ちなみに第1引数のselfは、Pythonクラスメソッドの第1引数には必ずselfを書くと覚えておいてください。最初は違和感ですが、直に慣れます。

当然ここの設計は自由なのですが、ビットマップファイルを読み込まなければ画像オブジェクトを生成するのに最低限必要な画像の縦・横サイズと、画像本体の画素値の情報が揃わないのでこの設計としました。

BMPファイルのヘッダ読み込み部に関しては先日に紹介した記事とほとんど同じなので、本記事では異なる部分を中心に説明をさせて頂きます。

インスタンス変数の定義

   self.xsize     = int.from_bytes(f.read(4), "little")
   self.ysize     = int.from_bytes(f.read(4), "little")

画像データは縦横のサイズと画像データの中身で定義されますが、その縦横サイズをインスタンス変数self.xsize, self.ysize としてBMPファイルのヘッダ部から値を取得しています。このようにメソッド内部で頭に”self.” を付けた変数(インスタンス変数)は、同じクラス内の他メソッドからアクセスする事が可能となります。

画像データ本体の格納場所を用意

    self.R =  [[0 for y in range(self.ysize )] for x in range(self.xsize )]
    self.G =  [[0 for y in range(self.ysize )] for x in range(self.xsize )]
    self.B =  [[0 for y in range(self.ysize )] for x in range(self.xsize )]

これはPython固有の内包表記を用いて、画像縦・横サイズの2次元のリストを成分毎に生成しています。分かりにくい場合は、次のように書き直してもOKです。この場合、リスト中の初期値は異なりますが、後でBMPファイルの画像データ本体に上書きされるので、問題ありません。

    self.R = []  
    self.G = []
    self.B = []
    for x in range(self.xsize ):
      self.R.append(list(range(self.ysize)))
      self.G.append(list(range(self.ysize)))
      self.B.append(list(range(self.ysize)))

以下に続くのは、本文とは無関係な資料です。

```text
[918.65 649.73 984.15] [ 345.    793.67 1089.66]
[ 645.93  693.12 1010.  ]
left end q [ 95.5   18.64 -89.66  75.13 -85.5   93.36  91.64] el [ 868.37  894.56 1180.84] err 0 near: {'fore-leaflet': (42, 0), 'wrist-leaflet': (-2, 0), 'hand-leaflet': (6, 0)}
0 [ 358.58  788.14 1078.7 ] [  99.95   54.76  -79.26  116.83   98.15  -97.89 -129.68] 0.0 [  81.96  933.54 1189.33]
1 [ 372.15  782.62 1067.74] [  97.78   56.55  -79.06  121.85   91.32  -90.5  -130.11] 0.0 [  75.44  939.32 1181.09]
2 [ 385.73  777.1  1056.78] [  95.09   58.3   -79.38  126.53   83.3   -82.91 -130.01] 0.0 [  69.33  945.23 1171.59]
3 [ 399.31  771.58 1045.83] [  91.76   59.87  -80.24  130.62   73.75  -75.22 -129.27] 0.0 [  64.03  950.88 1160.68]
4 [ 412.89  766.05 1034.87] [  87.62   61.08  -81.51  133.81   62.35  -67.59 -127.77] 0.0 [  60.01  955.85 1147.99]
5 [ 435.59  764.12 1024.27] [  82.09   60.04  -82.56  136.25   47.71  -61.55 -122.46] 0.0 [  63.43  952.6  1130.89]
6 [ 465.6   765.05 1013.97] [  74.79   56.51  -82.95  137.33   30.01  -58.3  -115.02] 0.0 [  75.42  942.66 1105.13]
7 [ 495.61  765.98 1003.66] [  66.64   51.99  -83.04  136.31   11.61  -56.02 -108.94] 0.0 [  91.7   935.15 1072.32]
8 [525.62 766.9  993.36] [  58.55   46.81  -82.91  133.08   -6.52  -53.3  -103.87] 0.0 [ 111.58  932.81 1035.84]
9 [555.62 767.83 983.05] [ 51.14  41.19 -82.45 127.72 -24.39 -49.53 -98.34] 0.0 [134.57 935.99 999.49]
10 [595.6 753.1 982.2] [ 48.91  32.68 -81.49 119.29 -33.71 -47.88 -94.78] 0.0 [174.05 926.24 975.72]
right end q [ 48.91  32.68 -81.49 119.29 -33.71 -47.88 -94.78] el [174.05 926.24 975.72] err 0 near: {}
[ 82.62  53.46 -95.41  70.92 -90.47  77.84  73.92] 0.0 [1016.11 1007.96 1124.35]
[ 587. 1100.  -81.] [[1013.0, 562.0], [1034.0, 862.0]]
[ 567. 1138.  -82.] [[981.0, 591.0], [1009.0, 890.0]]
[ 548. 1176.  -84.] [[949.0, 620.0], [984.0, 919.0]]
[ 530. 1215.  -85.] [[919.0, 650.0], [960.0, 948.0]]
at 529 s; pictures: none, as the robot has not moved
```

内包表記を用いた方がよりPythonらしいコードとなりますが、ここは自分がやりやすい方を選べばよいでしょう。

クラスの内部変数にBMP本体の画像データを格納

    ### RGBデータ本体読み込み ###
    dummy_size=0
    mod = (self.xsize*3)%4
    if (mod!=0) : dummy_size = 4-mod
    for y in range(self.ysize):
      for x in range(self.xsize):
        self.R[x][y] = int.from_bytes(f.read(1), "little")
        self.G[x][y] = int.from_bytes(f.read(1), "little")
        self.B[x][y] = int.from_bytes(f.read(1), "little")
      f.read(dummy_size)

動作はコードのままなので説明は不要かと思いますが、分かりにくいのは2~4行目と10行目に現れる変数dummy_sizeかと思います。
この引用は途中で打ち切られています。